Apparently for much of the latter half of the 1800s and into the early 1900's, Juneteenth was something like a 4th of July for black people, with baseball games, barbecues, dressing up (something slaves were never allowed to do) and a lot of educational presentations for young people. Then the holiday kind of faded, but it's starting to make a resurgence. I'd never heard about it before, but a few others had.

The thing is that almost everybody here is white. There are exceptions, but it's disproportionate--there are fewer people of color here even than at most colleges. I think it's because so many people here are Neopagan in one way or another, and most (not all) Neopagans are white. So Greg makes a point of trying to broaden our horizons because, as he says, we're culturally narcissistic.

He wasn't accusing us individually of narcissism, but did say that being part of a dominant culture means you can pretend other perspectives don't exist and that if we don't want to be narcissists ourselves we have to make an effort to expose ourselves to ideas and information we might otherwise dismiss. It's much the same as what he said in his class, American Minority Perspectives, but not everybody has taken that, I don't remember him actually using the word "narcissism" then, and anyway I think that talking about slavery especially makes people defensive.

For one reason or another, he got some pushback this time, people wanting to argue.

Joanna stood up and said a lot of us are not members of the dominant culture, being variously pagan, and that in any case those of us who are female or gay or transgendered, are hardly dominant.Various people echoed the sentiment. They sounded angry. Greg held up his hand.

"So, what you're saying is that basically you're not boogeymen?" He paused to let that question sink in before continuing. "The fact of the matter is, no one is a boogeyman. No one is so privileged as to have no claim to any kind of unfairness, ever. This is no one so victimized so as to automatically understand the lives and struggles of all others who have been victimized, ever. This is not a contest and none of you can win."

From there he began talking about different forms of discomfort and fear, encouraging us to sit with those feelings and to listen to others when they talk about their lives, rather than speaking over them. He talked about how different categories of people can overlap so that a person can be both privileged and discriminated against at the same time, depending on context, and that looking for ways to address a problem makes a lot more sense than getting defensive about whose fault it is.

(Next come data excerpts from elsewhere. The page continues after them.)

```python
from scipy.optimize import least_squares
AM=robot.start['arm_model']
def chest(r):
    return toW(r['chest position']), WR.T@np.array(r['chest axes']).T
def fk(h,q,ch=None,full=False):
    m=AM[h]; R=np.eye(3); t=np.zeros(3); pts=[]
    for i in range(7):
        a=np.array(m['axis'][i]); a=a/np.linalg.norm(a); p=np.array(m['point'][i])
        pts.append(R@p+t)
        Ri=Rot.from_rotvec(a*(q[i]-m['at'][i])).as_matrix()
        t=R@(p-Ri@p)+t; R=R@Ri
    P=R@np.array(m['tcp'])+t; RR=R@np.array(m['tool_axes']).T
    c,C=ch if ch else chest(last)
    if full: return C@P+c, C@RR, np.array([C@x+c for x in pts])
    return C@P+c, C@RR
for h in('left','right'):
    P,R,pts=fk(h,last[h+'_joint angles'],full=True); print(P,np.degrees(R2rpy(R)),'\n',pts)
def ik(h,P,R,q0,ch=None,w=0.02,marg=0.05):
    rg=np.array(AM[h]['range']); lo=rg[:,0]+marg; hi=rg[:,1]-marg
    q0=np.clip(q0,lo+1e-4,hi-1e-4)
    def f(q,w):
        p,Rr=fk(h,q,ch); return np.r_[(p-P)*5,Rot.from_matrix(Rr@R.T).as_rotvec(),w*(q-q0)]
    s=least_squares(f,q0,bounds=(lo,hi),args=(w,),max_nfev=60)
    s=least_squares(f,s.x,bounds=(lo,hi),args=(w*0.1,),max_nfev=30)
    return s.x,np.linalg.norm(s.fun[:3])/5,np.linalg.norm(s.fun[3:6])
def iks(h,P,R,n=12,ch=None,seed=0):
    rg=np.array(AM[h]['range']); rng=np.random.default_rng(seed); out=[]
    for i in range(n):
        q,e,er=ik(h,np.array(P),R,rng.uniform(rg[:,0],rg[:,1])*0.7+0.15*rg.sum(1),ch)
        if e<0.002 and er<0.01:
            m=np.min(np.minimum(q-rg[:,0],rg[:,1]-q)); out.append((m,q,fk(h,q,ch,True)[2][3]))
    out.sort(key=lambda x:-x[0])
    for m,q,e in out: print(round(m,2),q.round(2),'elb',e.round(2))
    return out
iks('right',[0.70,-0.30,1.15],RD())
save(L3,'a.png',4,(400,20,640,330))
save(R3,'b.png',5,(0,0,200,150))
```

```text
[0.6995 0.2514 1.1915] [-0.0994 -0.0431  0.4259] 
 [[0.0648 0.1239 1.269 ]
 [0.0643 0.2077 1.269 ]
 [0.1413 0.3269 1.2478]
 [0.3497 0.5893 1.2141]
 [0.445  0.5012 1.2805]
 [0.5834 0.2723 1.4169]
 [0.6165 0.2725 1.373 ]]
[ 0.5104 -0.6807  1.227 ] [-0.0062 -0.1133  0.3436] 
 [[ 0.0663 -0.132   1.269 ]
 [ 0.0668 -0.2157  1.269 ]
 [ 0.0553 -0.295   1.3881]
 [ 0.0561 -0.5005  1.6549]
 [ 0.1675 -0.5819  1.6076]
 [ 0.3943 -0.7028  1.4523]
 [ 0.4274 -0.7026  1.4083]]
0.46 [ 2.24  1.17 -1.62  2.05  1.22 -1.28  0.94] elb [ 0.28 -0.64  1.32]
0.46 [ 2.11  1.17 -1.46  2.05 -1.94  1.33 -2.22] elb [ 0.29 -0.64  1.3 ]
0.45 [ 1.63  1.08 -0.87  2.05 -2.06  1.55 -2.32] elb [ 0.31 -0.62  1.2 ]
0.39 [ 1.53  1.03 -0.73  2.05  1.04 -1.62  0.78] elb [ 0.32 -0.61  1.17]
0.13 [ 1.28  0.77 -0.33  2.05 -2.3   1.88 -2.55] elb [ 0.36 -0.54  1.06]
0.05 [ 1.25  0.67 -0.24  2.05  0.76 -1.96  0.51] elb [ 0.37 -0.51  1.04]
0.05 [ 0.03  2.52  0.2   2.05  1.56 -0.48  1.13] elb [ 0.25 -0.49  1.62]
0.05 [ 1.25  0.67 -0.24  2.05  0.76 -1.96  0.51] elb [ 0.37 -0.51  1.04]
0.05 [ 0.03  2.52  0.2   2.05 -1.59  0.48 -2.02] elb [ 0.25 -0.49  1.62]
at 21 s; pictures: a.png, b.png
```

"Acknowledging culpability is part of justice," he said, and then looked around. We were outside, on the central field near the Dining Hall, and he'd spotted a plastic bag stuck in one of the maple trees along the field's edge. There isn't a lot of litter on campus, but it sometimes blows in or something. Then, too, outsiders sometimes come in for one reason or another, and drop things. Greg pointed at the bag and continued. "At the end of the day, I'm less interested in who put that up there than in who is going to get it down."

The thing is, he ended up spending most of his scheduled time responding to these questions and challenges--actually telling the story of Juneteenth went pretty quickly. I wonder if he used the word "narcissist" to incite a challenge so he could respond to it?

Afterwards, I asked him whether what he said worked to absolve people of responsibility for discriminatory or hurtful behavior. He shook his head.

"You're thinking like a judge," he told me, "or a legislator. Trying to establish who should be held accountable for what under what circumstances. That is the exact opposite of what I meant. Don't ask what should happen when they are accused, should they be held accountable for this or that fault. Imagine the question being asked of yourself. Then resolve that no matter what the answer is, you will respond the same way--in service." He looked at me a moment. "It's not like the self you're getting defensive about is real, anyway," he added, with a hint of a twinkle in his eye.